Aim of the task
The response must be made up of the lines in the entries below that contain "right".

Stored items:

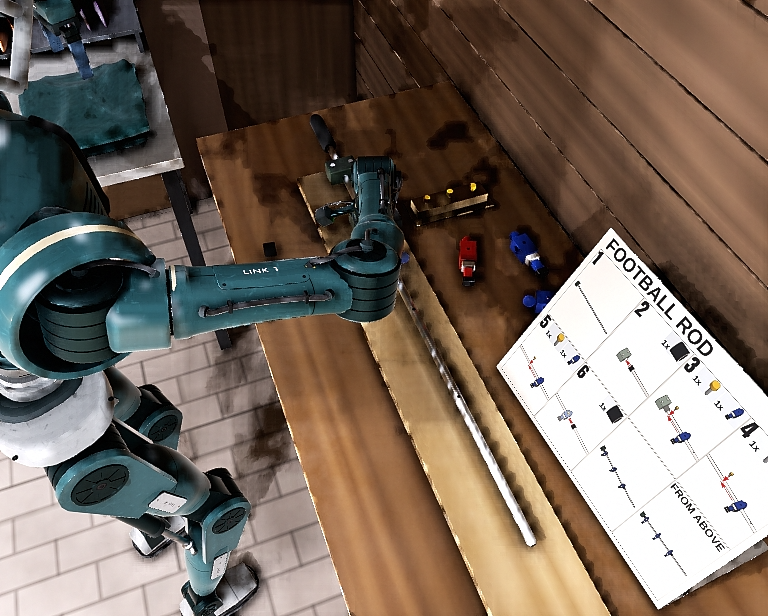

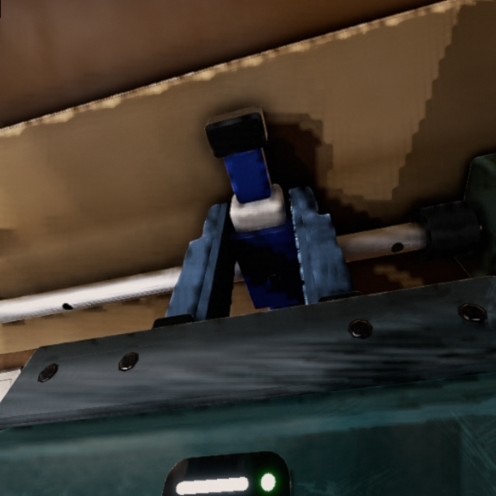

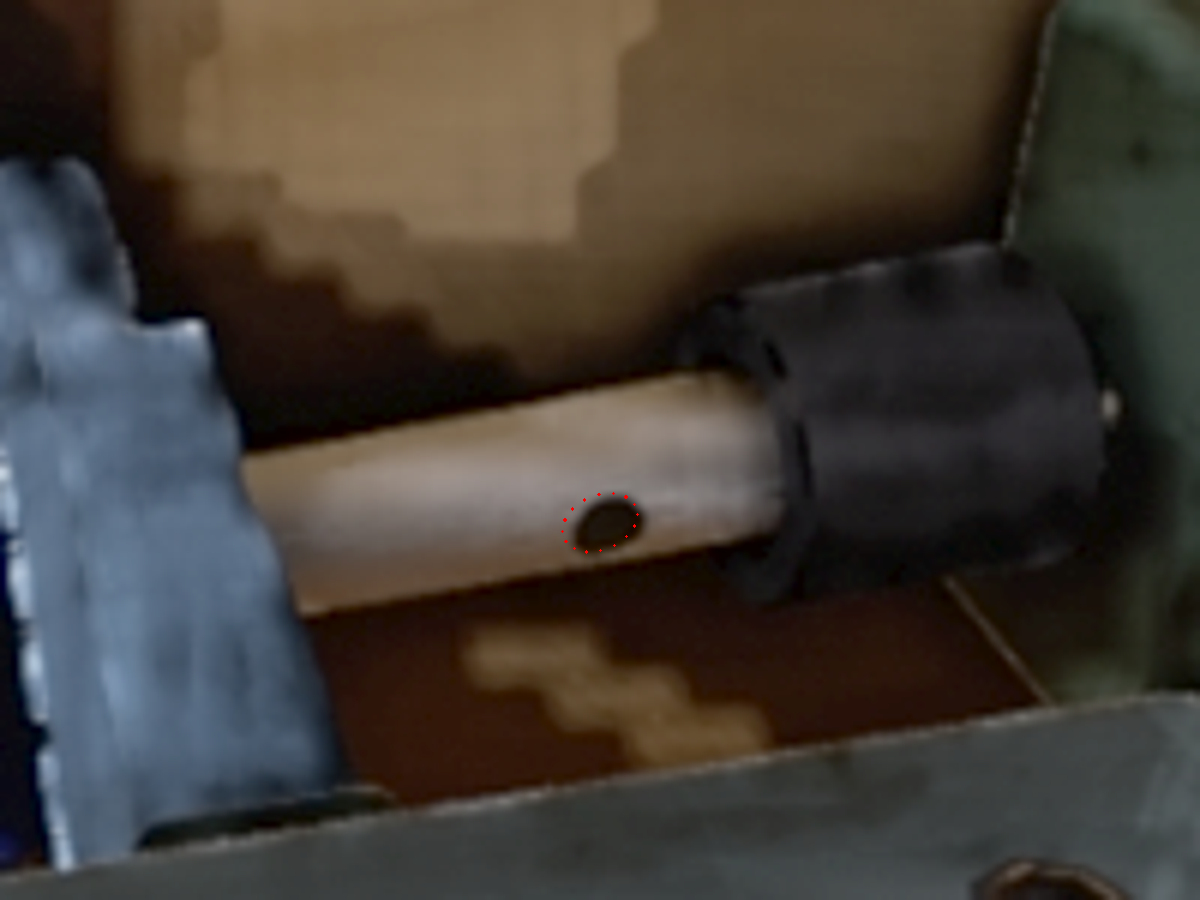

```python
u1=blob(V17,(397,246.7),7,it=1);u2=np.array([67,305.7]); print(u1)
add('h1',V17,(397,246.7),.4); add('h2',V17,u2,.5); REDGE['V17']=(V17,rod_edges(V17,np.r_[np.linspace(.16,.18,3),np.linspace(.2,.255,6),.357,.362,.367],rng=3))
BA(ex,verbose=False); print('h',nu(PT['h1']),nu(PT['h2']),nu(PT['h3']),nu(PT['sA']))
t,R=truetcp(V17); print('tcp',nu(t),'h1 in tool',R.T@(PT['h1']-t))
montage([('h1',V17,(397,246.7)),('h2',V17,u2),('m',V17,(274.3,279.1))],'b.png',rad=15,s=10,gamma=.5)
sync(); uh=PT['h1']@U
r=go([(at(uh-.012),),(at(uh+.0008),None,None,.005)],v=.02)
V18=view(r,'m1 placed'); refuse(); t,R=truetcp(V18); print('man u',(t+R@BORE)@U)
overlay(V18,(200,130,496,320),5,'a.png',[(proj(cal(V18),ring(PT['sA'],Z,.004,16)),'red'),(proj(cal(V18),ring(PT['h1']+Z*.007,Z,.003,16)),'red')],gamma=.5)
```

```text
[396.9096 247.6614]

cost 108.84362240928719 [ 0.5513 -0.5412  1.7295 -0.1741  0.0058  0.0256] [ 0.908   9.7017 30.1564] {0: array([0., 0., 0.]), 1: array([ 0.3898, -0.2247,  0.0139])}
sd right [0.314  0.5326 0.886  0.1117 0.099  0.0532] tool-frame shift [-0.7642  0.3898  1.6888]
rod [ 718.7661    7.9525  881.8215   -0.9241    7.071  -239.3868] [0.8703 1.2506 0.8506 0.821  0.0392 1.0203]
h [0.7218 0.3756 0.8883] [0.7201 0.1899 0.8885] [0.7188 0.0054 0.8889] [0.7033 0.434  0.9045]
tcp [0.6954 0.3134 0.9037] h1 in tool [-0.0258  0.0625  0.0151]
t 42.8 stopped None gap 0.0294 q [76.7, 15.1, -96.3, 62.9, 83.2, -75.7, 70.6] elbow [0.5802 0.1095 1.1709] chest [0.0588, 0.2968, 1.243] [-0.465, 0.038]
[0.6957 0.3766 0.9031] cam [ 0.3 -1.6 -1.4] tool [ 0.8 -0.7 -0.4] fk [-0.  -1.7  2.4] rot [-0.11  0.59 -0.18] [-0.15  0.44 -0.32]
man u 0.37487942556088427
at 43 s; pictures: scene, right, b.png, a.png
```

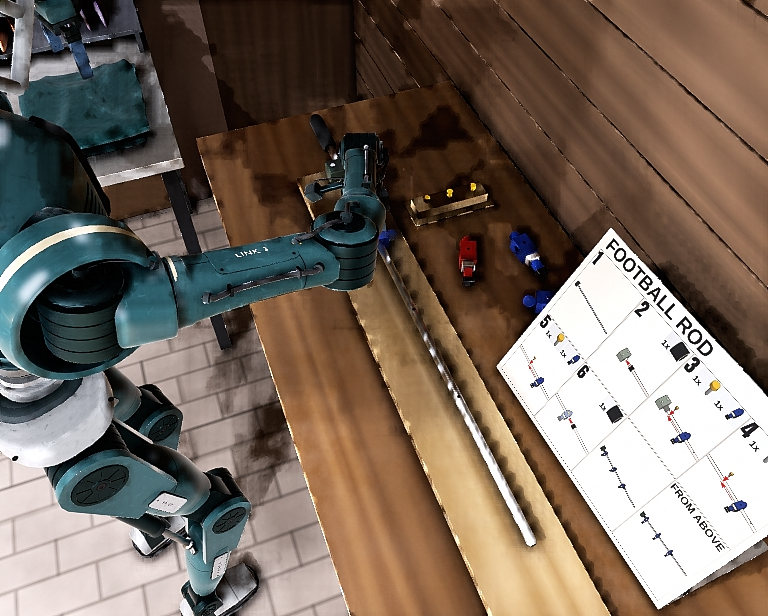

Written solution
sd right [0.314  0.5326 0.886  0.1117 0.099  0.0532] tool-frame shift [-0.7642  0.3898  1.6888]
at 43 s; pictures: scene, right, b.png, a.png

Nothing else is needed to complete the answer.